Wang Keyan, Li Miao, Qin Jiejie, Sun Guiying, Dai Liping, Wang Peng, Ye Hua, Shi Jianxiang, Cheng Lin, Yang Qian, Qiu Cuipeng, Jiang Di, Wang Xiao, Zhang Jianying
Department of Epidemiology and Health Statistics & Henan Key Laboratory for Tumor Epidemiology, College of Public Health, Zhengzhou University, Zhengzhou 450001, China.
Henan Academy of Medical and Pharmaceutical Sciences, Zhengzhou University, Zhengzhou 450052, China.
Cancers (Basel). 2020 May 18;12(5):1271. doi: 10.3390/cancers12051271.

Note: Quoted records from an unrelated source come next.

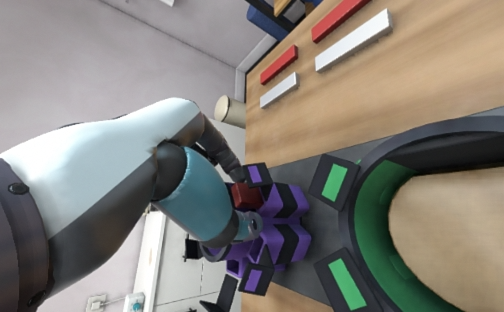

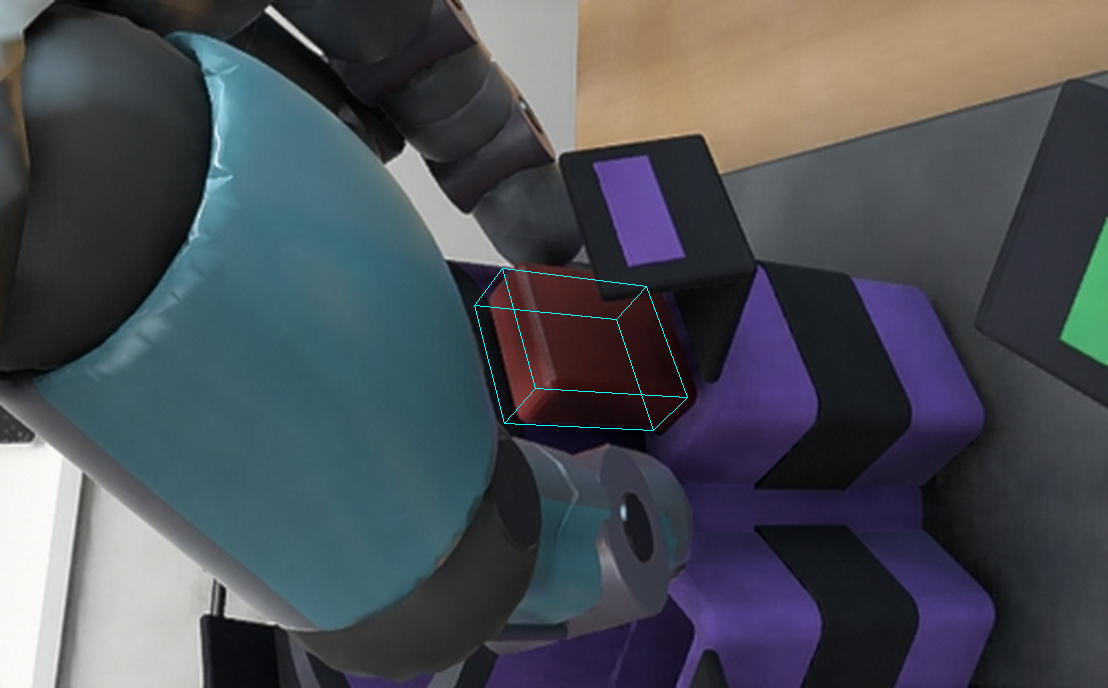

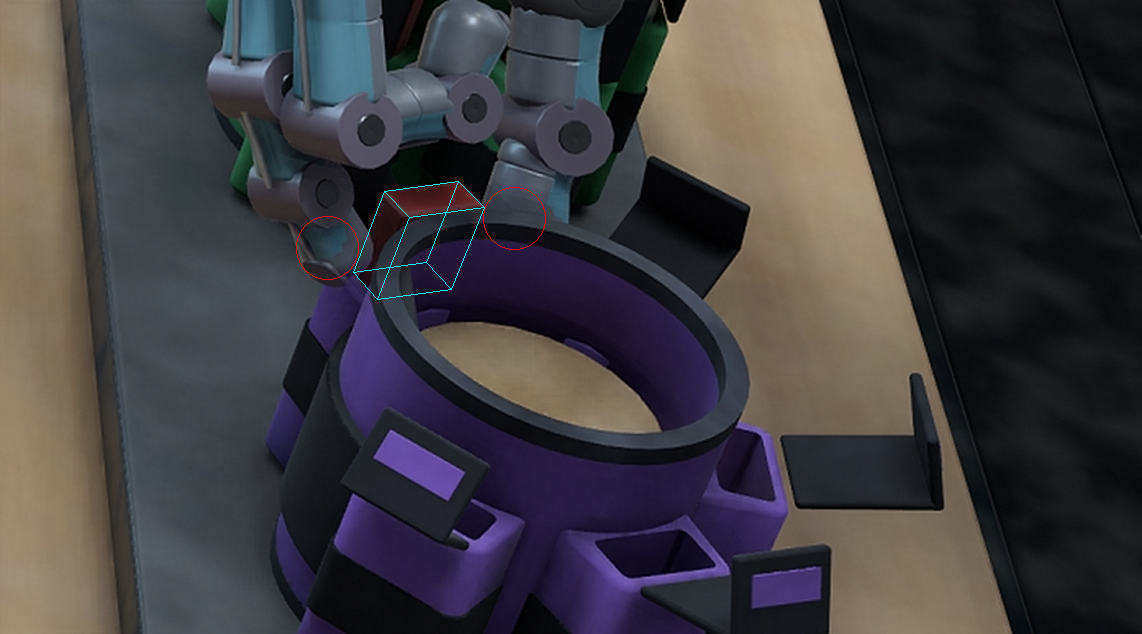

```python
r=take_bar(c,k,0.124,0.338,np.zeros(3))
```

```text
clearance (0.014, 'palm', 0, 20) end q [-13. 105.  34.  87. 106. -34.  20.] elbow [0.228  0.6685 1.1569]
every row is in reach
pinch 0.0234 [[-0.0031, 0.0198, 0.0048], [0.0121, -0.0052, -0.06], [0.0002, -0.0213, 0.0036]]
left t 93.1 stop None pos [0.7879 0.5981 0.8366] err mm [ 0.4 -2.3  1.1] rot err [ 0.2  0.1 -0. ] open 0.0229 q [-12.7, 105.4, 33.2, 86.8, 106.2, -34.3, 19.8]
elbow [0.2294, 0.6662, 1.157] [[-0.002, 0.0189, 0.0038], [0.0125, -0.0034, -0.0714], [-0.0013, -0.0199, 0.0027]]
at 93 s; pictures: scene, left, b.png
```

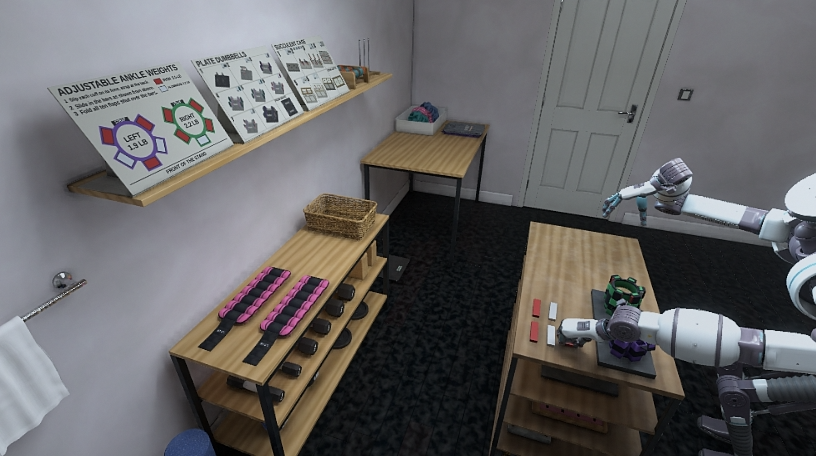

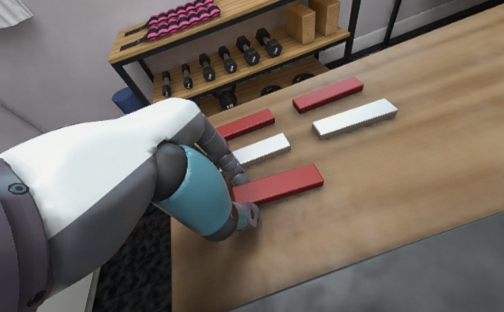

Substantial evidence manifests the occurrence of autoantibodies to tumor-associated antigens (TAAs) in the early stage of hepatocellular carcinoma (HCC), and previous studies have mainly focused on known TAAs. In the present study, protein microarrays based on cancer driver genes were customized to screen TAAs. Subsequently, autoantibodies against selected TAAs in sera were tested by enzyme-linked immunosorbent assays (ELISA) in 1175 subjects of three independent datasets (verification dataset, training dataset, and validation dataset). The verification dataset was used to verify the results from the microarrays. A logistic regression model was constructed within the training dataset; seven TAAs were included in the model and yielded an area under the receiver operating characteristic curve (AUC) of 0.831. The validation dataset further evaluated the model, exhibiting an AUC of 0.789. Remarkably, as the aggravation of HCC increased, the prediction probability (PP) of the model tended to decrease, the trend of which was contrary to alpha-fetoprotein (AFP). For AFP-negative HCC patients, the positive rate of this model reached 67.3% in the training dataset and 50.9% in the validation dataset. Screening TAAs with protein microarrays based on cancer driver genes is the latest, fast, and effective method for finding indicators of HCC. The identified anti-TAA autoantibodies can be potential biomarkers in the early detection of HCC.
大量证据表明,在肝细胞癌(HCC)早期会出现针对肿瘤相关抗原(TAA)的自身抗体,且以往研究主要集中在已知的TAA上。在本研究中,定制了基于癌症驱动基因的蛋白质微阵列来筛选TAA。随后,通过酶联免疫吸附测定(ELISA)在三个独立数据集(验证数据集、训练数据集和验证数据集)的1175名受试者中检测血清中针对所选TAA的自身抗体。验证数据集用于验证微阵列的结果。在训练数据集中构建了逻辑回归模型;该模型纳入了7种TAA,受试者工作特征曲线(AUC)下面积为0.831。验证数据集进一步评估了该模型,AUC为0.789。值得注意的是,随着HCC病情加重,该模型的预测概率(PP)呈下降趋势,这一趋势与甲胎蛋白(AFP)相反。对于AFP阴性的HCC患者,该模型在训练数据集中的阳性率达到67.3%,在验证数据集中为50.9%。基于癌症驱动基因的蛋白质微阵列筛选TAA是发现HCC指标的最新、快速且有效的方法。所鉴定的抗TAA自身抗体可能成为HCC早期检测的潜在生物标志物。